A few structural conventions thread through every chapter:

  • The kind discriminator. Every member of a discriminator: kind union (e.g. every Field family, every Value family, every EmbeddedField family) carries a kind property identifying its production, at every position it occupies on the wire. Productions that are not members of any kind-discriminated union (Cardinality, Annotation, LabelOverride, Property, etc.) never carry kind. The rule is uniform — see wire-grammar.md §1.5.
  • Two-layer default values. Every concrete field family except AttributeValueField carries two layers of optional default value: a field-level default on the reusable Field’s FieldSpec, and an embedding-level default on the EmbeddedXxxField inside a Template. The embedding-level default overrides the field-level default when both are present. Defaults are UI/UX initialisation only — they do not appear in TemplateInstance artifacts and do not affect the RDF projection. See grammar.md §Defaults.

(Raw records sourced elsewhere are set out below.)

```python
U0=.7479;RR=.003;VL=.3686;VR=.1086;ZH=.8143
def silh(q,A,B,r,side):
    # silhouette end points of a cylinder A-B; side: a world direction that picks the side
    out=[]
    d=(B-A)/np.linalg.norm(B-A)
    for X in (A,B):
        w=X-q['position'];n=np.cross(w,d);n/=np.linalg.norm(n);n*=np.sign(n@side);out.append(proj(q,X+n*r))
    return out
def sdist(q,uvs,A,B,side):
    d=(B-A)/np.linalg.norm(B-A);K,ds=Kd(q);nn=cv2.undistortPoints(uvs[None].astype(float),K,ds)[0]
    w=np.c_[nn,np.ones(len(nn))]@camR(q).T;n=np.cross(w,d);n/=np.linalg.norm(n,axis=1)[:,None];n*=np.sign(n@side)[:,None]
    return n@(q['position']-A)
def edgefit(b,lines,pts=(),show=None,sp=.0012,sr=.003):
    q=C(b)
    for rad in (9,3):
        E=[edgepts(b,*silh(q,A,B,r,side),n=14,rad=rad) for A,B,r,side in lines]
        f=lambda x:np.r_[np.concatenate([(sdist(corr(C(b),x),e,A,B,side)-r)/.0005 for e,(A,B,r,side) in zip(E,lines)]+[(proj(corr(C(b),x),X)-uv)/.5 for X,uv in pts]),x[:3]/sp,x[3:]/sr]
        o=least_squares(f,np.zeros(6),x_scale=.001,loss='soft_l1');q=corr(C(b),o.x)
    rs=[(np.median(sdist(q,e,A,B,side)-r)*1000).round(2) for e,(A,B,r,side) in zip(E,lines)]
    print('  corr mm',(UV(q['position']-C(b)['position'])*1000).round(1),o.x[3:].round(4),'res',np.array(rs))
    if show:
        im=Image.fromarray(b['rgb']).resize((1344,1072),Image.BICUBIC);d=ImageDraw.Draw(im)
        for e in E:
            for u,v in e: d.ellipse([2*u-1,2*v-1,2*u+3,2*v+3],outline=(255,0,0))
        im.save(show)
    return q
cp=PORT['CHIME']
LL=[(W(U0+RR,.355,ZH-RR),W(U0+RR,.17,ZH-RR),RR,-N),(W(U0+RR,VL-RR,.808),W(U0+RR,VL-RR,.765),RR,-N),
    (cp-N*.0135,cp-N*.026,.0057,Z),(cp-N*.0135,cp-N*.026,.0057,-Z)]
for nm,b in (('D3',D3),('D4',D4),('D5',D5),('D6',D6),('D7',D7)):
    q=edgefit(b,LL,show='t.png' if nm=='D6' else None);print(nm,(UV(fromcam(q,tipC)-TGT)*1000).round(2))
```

  • Pinned lexical-form productions. The grammar’s primitive string types (SemanticVersion, IriString, Bcp47Tag, Iso8601DateTimeLexicalForm, AsciiIdentifier, IntegerLexicalForm) are normatively pinned to specific external specifications and regular expressions. See grammar.md §Primitive String Types.
  • The error model. Conforming decoders and encoders report errors in three normatively-defined categories — wireShape, lexical, and structural — each with a JSON-pointer path locating the offending slot. See serialization.md §9.